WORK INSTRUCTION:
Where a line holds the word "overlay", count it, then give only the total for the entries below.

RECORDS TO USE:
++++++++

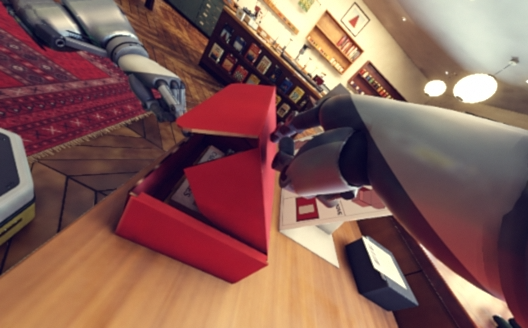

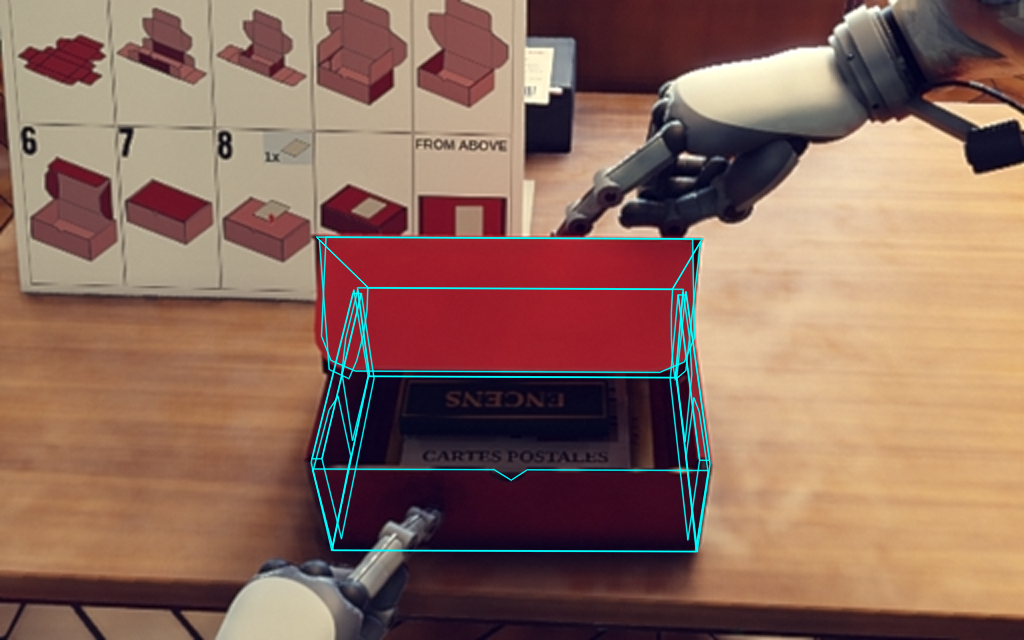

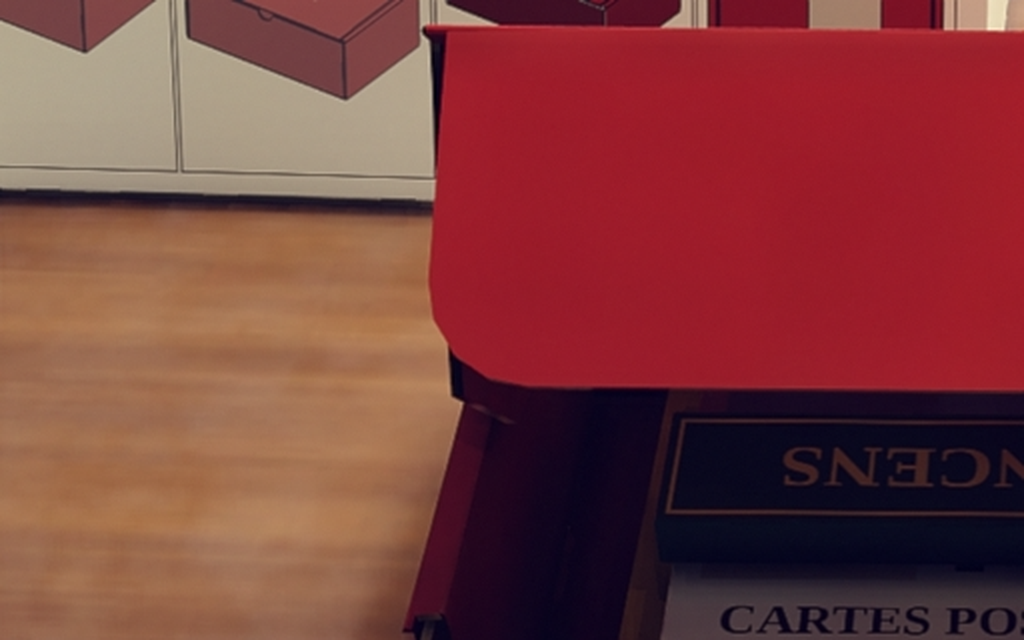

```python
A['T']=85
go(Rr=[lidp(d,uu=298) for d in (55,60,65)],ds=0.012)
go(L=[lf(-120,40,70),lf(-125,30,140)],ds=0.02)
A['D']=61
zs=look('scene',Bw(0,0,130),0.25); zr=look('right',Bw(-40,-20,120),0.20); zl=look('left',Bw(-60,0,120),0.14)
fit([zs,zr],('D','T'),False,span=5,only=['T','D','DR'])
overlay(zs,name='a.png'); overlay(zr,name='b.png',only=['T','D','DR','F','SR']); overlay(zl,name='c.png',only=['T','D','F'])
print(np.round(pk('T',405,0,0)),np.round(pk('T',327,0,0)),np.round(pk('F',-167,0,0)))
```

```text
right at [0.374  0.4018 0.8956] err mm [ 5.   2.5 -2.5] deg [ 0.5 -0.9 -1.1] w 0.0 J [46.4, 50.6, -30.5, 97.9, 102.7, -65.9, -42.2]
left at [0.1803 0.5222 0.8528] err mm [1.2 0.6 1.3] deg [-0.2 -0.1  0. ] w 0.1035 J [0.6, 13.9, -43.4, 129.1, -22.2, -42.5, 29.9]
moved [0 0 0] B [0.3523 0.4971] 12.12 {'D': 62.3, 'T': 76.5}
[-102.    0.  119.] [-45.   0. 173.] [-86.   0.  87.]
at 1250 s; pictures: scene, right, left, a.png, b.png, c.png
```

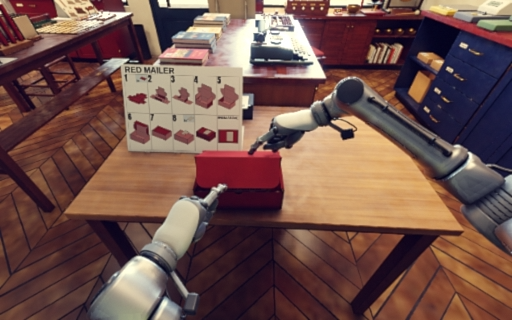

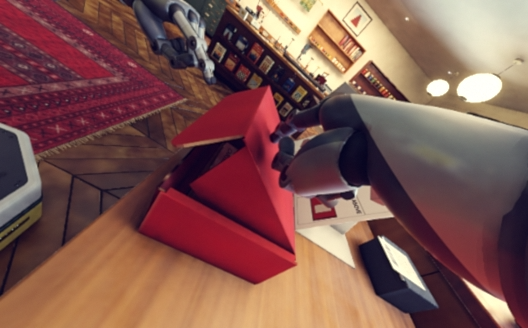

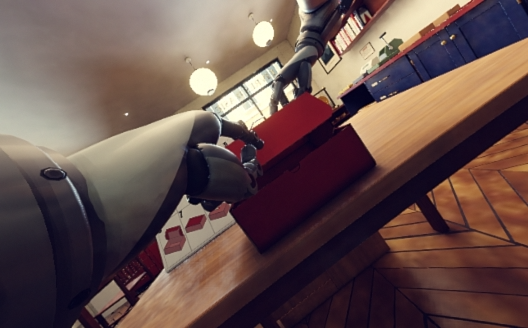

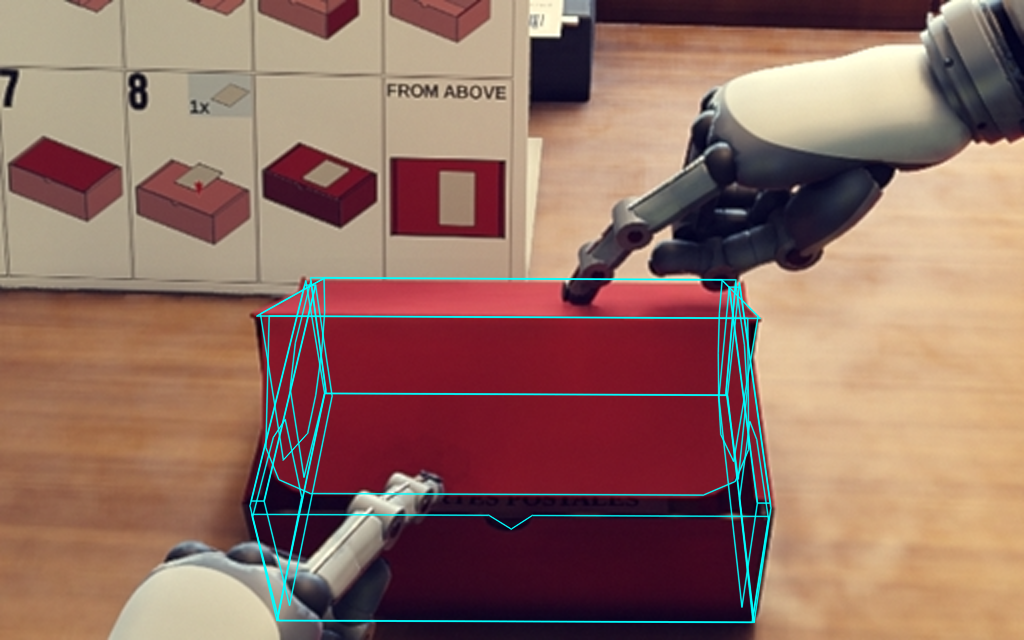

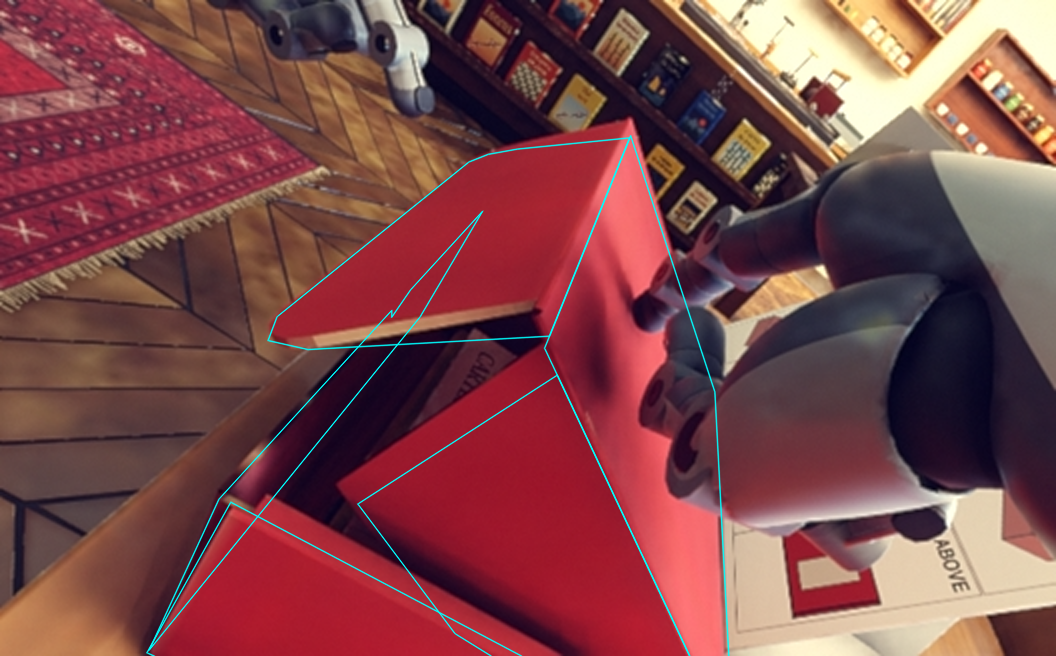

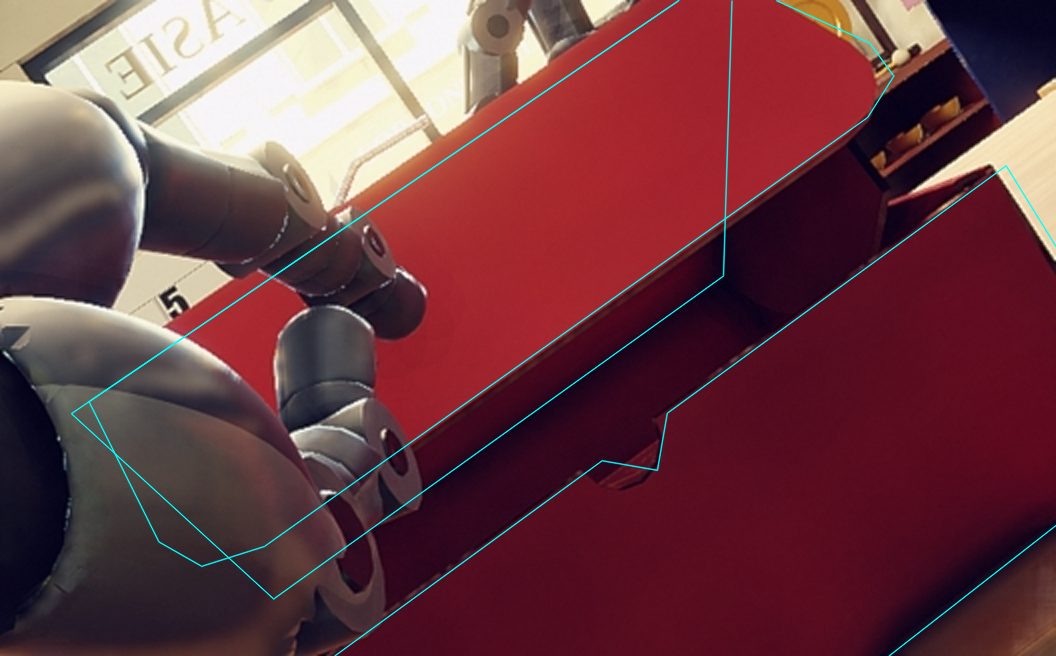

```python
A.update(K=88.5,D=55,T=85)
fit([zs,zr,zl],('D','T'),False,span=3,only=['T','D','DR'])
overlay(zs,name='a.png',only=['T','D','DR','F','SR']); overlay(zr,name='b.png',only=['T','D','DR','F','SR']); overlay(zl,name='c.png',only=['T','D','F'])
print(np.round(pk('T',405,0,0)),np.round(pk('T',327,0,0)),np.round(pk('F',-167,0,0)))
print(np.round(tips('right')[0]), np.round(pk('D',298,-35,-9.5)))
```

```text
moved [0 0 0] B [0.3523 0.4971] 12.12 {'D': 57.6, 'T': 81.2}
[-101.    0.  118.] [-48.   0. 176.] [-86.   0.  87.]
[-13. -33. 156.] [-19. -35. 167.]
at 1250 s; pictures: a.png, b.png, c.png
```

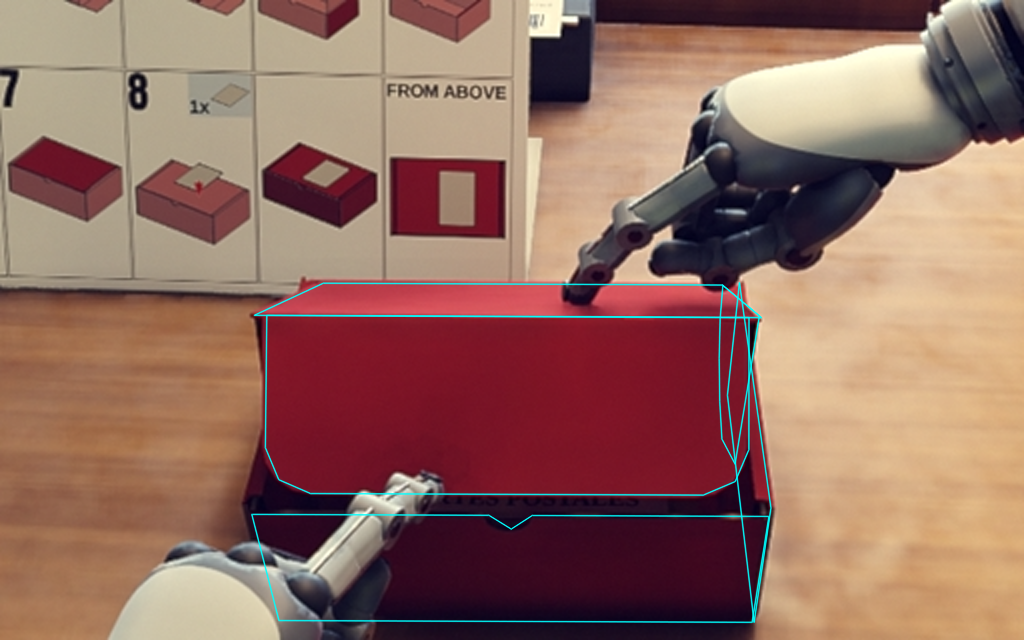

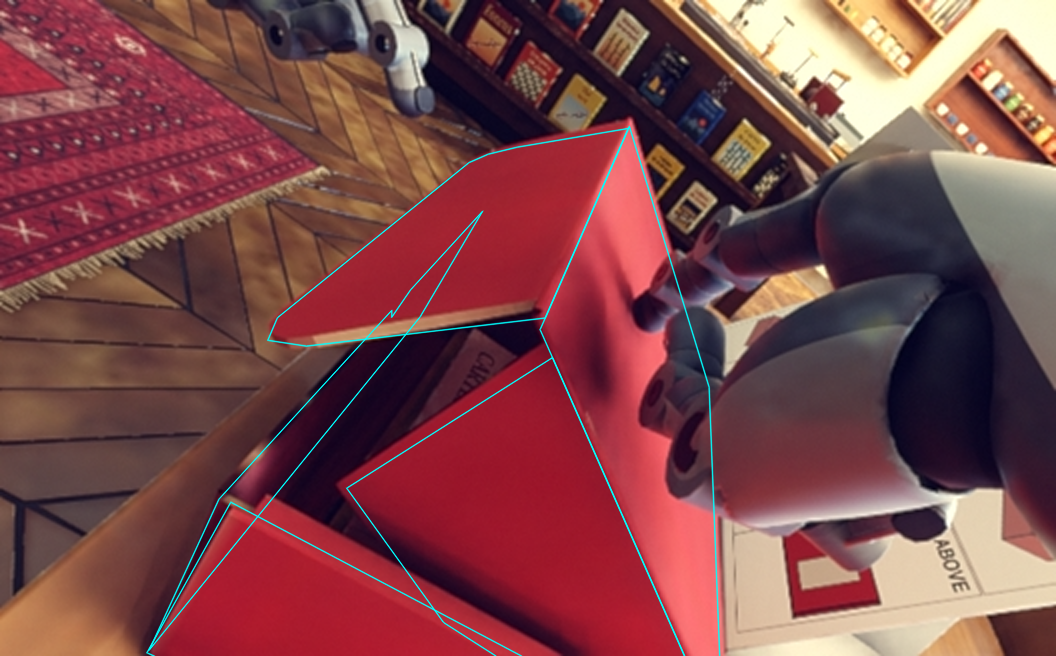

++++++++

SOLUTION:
2